Still, Clark said, there’s a silver lining to how the outbreak has unfolded in the United States.
“If it had to happen, it's good that it happened here,” Clark said. “This is a county with very strong capacity, you know, long expertise."
He pointed to King County’s success at “pretty quickly” shutting down last year’s measles outbreak.
“They're very good at contact tracing, case investigations and implementing prevention recommendations really fast,” Clark said.
“We have an incredible local and state public health system here, and we are very fortunate,” University of Washington epidemiology professor Janet Baseman said.
“We just have top people,” she said, praising both county and state leaders.
Still, local public health officials say funding for public health has suffered, especially as our region’s population has skyrocketed.
“Funding hasn’t kept up with population growth, or costs generally,” Public Health – Seattle & King County spokesperson Hilary Karasz said in an email. “Public Health lost our dedicated, stable, funding source decades ago, and we have been shouting from the rooftops about it ever since.”
The National Health Security Preparedness Index, prepared by the Robert Wood Johnson Foundation, pegs Washington state as “significantly below the national average” in 2018.
One indicator of the budget crunch for public health: Much of the work being done to trace coronavirus victims’ contacts with other people in King County is still done on paper, according to Baseman.
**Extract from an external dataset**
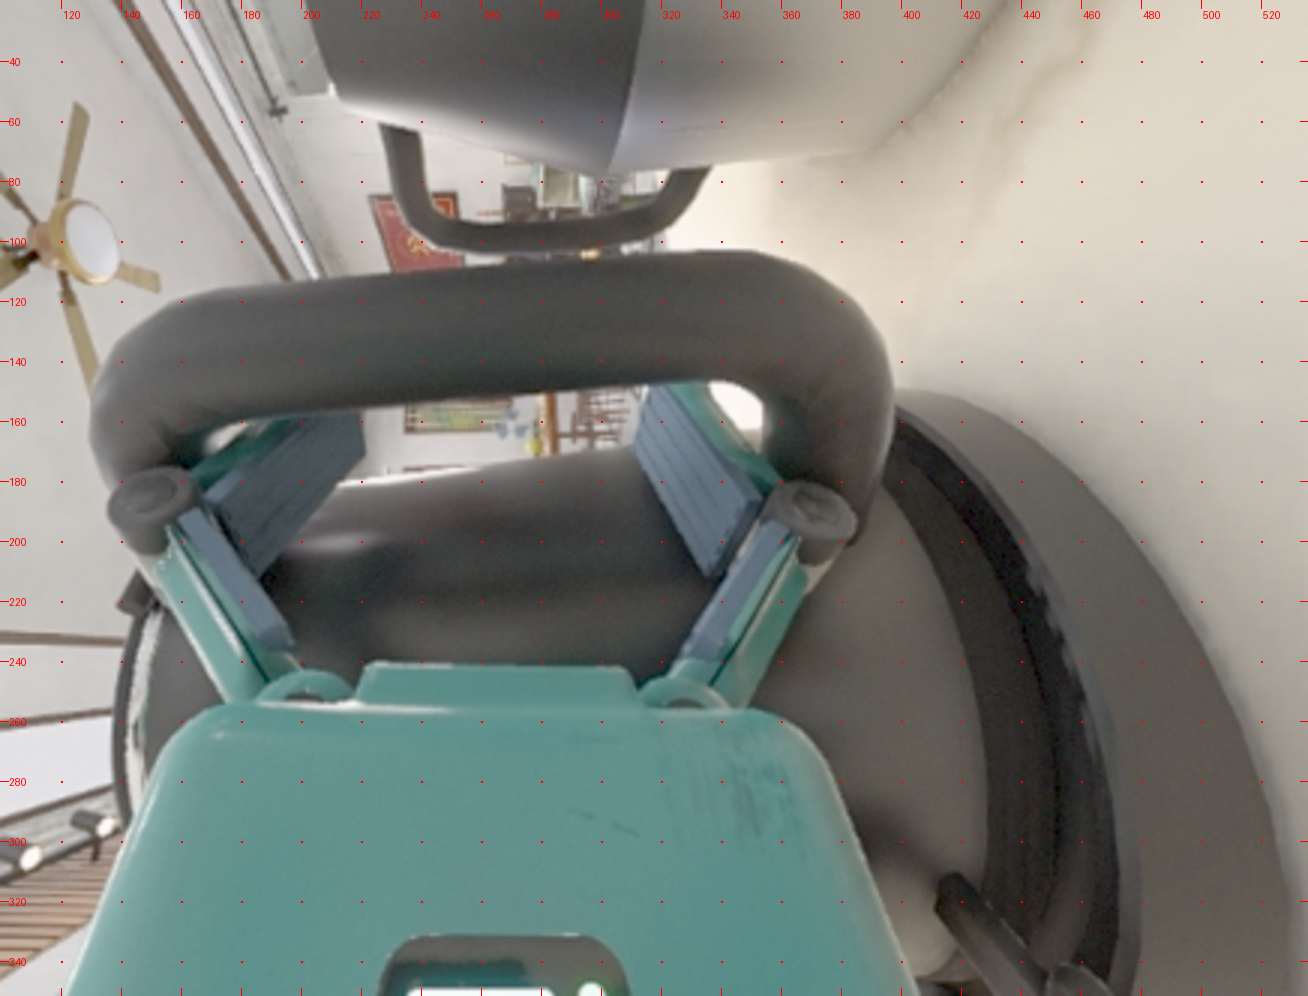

She has deployed public-health graduate students – dubbed a SEAL, or Student Epidemic Action Leaders, team – to work at public-health agencies fighting this epidemic. Baseman has also asked other students and faculty at the UW School of Public Health for volunteers.
Clark said it’ll take effort from everyone to get through this.
“Thankfully, in a civic-minded place like Seattle, people are willing to help each other out in ways they may not be used to,” he said.
Clark said his CDC team will be in Seattle as long as they’re needed.